So I wrapped myself around her to offer warmth. But wait, she’s not cold, far from it; her body’s heat damn near scorched mine. Then the roving hands started and went right for my dick which cleared the last few cobwebs from my brain. Her ass was on the prowl again. “Lisa!”
I tried easing away from her, trying to be the better man even if it killed me, damn it. But she followed. Not only did she scoot over to keep up, but the little fiend nipped my neck with her teeth. I stopped all movement and held still, still gritting my teeth and hoping for the best. She knows damn good, and well, that’s my weakness, and the throbbing of my cock against her tummy was more proof of that.
“Lisa, what’re you doing?”
“What does it look like I’m doing?” I pulled back to look down at her.
“You’re not scared?” She shook her head no.
“No lingering aftereffects?” Again, she shook her head, but this time with a smile to reassure me.
I brushed the hair back from her face and looked down at her in the moonlight. “You sure, baby?” Instead of an answer, she pulled my head down to hers and sealed our lips together. Even then, I held back, deciding to let her set the pace, scared shitless that she’d have some sort of attack, but I’d forgotten; she didn’t know why he was here.
The realization helped calm me and made me feel like less of an ogre when I reciprocated her touch. Her neediness ignited my own, and it wasn’t long before we were wrapped around each other, with me buried deep inside her.

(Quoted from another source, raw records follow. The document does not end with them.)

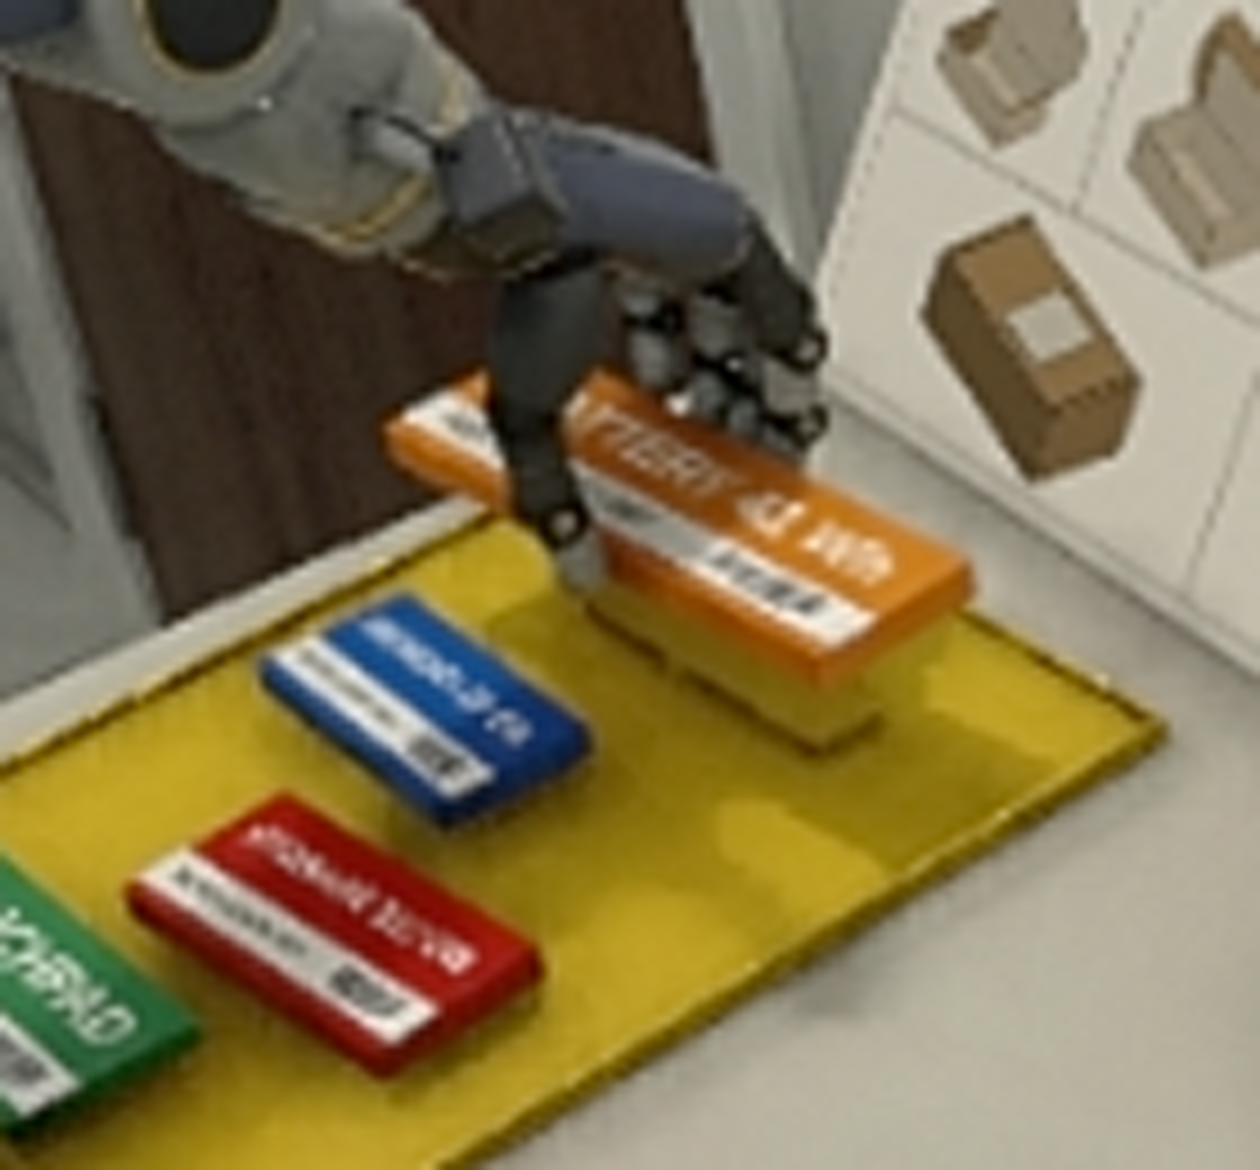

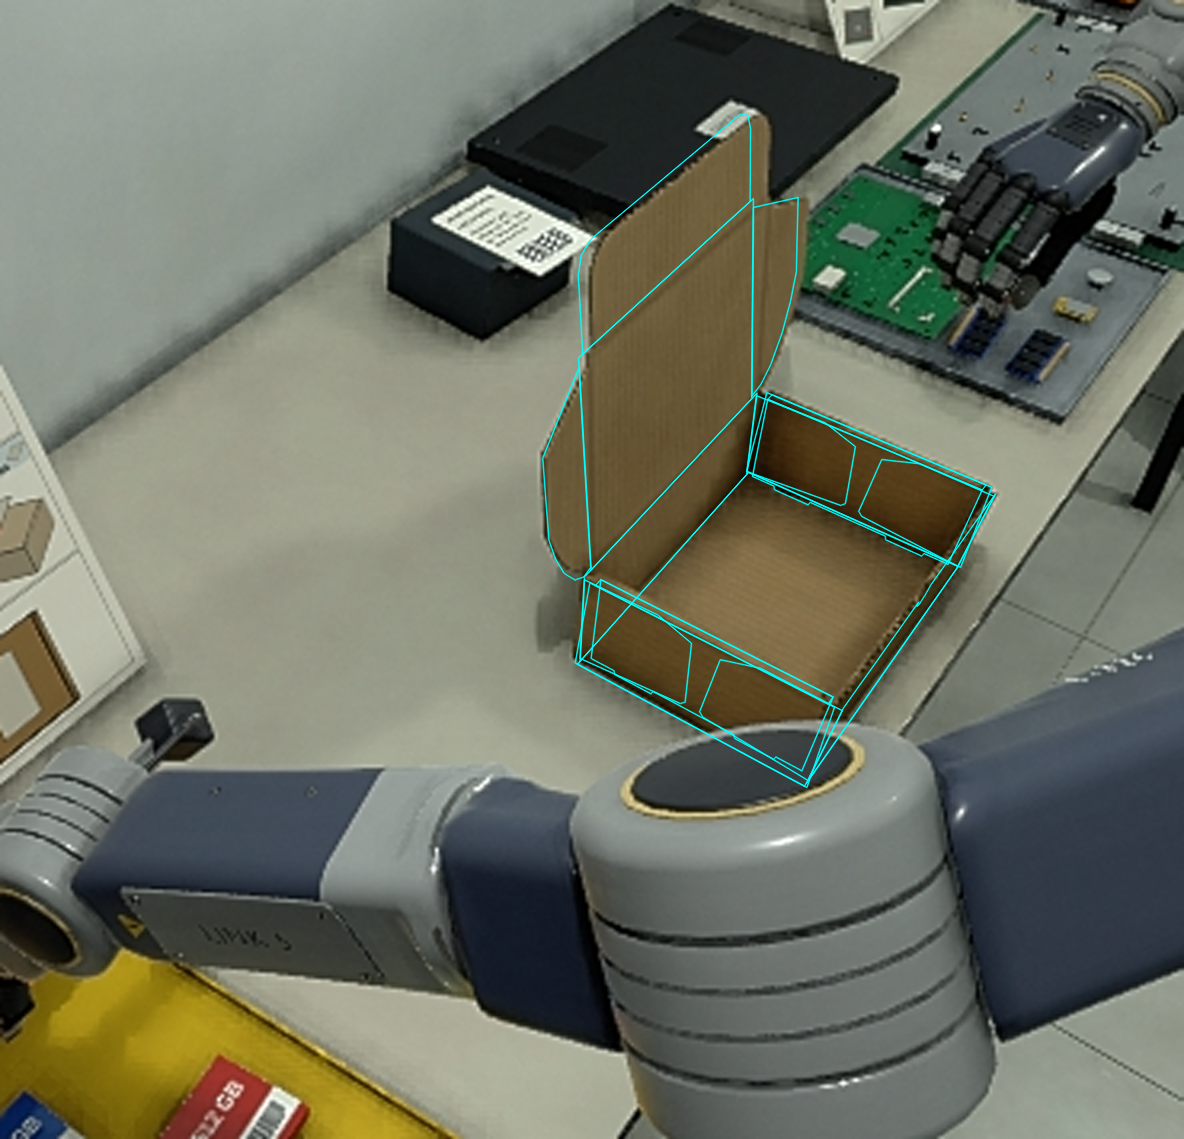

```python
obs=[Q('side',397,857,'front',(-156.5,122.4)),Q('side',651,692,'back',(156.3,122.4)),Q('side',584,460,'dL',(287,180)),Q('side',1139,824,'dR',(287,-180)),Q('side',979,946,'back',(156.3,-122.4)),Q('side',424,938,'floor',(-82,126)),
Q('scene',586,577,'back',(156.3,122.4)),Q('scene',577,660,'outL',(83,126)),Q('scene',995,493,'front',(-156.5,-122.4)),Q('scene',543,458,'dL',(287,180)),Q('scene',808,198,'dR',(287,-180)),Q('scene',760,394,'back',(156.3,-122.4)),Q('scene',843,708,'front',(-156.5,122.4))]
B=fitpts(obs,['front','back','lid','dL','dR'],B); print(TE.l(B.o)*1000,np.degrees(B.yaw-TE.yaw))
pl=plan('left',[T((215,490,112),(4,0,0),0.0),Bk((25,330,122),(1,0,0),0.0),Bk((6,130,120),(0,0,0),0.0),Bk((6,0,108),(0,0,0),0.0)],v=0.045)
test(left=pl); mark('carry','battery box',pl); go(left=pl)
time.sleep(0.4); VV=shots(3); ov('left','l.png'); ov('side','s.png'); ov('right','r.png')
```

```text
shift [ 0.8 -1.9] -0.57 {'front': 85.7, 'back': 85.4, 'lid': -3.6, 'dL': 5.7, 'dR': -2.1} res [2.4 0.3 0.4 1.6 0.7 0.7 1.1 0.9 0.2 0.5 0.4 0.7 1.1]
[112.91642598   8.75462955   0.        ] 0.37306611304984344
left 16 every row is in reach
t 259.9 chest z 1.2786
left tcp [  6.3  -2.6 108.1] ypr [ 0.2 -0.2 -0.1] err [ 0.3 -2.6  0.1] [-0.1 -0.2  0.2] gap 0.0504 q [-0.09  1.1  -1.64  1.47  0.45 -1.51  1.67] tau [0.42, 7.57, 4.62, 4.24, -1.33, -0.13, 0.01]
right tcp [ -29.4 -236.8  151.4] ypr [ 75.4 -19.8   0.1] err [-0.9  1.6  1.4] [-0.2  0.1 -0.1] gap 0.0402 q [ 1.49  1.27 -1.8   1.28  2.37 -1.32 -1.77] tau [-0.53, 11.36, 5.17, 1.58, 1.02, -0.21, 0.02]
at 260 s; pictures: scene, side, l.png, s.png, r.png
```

As usual, I only remembered the lack of protection when I sank into her heat, but by then, I didn’t care and wouldn’t pull out even if my life depended on it. Because she didn’t know, and I did, our lovemaking was more intense than ever before. All the emotions I’d felt from the time I left the field until I got here came pouring out of me through my cock.
When my heart and mind were at ease, my strokes were soft, gentle, and filled with all the tenderness I knew she needed. But then she’d move a certain way, and I’d be reminded of the fear and anger I felt, and even the bed complained at how rough I was being with her as it banged into the wall behind us.
I tried to ease up so as not to hurt her, but she was the one who’d egg me on by digging her nails into my flesh and throwing her hips wildly up at me while squeezing my cock with her insides in a way that I found hard to resist. When I came this time, it felt like she’d sucked the soul out of me the way she clamped down around me and won’t let go.
"You can let go now.” I’d been lying over her looking down at her for a good five minutes feeling the aftershocks that went through her body while she had my dick on lock.
“Uh-uh!” She shook her head and smiled up at me with shining eyes, and I had another one of those moments where the air got trapped in my lungs, and my heart felt like it would explode with the love I felt for her.
As if reading my thoughts, she reached up and placed her hand over my heart, and the smile on her face, the feel of her under me, was enough for me to start all over again. We finally drifted off sometime later, and I realized as I closed my eyes that I hadn’t thought of what I’d run away from at Susie’s place since coming back to Lisa.
In the morning, when I woke up, I felt a bit uneasy about the whole thing now that I looked at it in a new light. That whole thing, now that I look back on it, seems off. Who was that guy? And what did he mean that I was never there? More surprising to me is the fact that I’d actually obeyed his command to leave; that’s not like me.
Then there’s the doorman, and the couple who I’m almost certain were the ones following me in the car from her place back here. I couldn’t ask Lisa, but I’m sure Jess and Alexis were squirming under the looks of suspicion I threw them at the breakfast table that Lisa insisted we share. Before I could find an excuse to send her from the room so I could question them, they made their excuses and disappeared out the door ahead of us.
I was on high alert once we left, watching everyone in and around the building with suspicion, but their seeming indifference to my existence changed my crazy thoughts. Maybe I’d picked up her paranoia where her family is concerned; who knows? I changed my mind again when we climbed into the SUV, and the radio came on.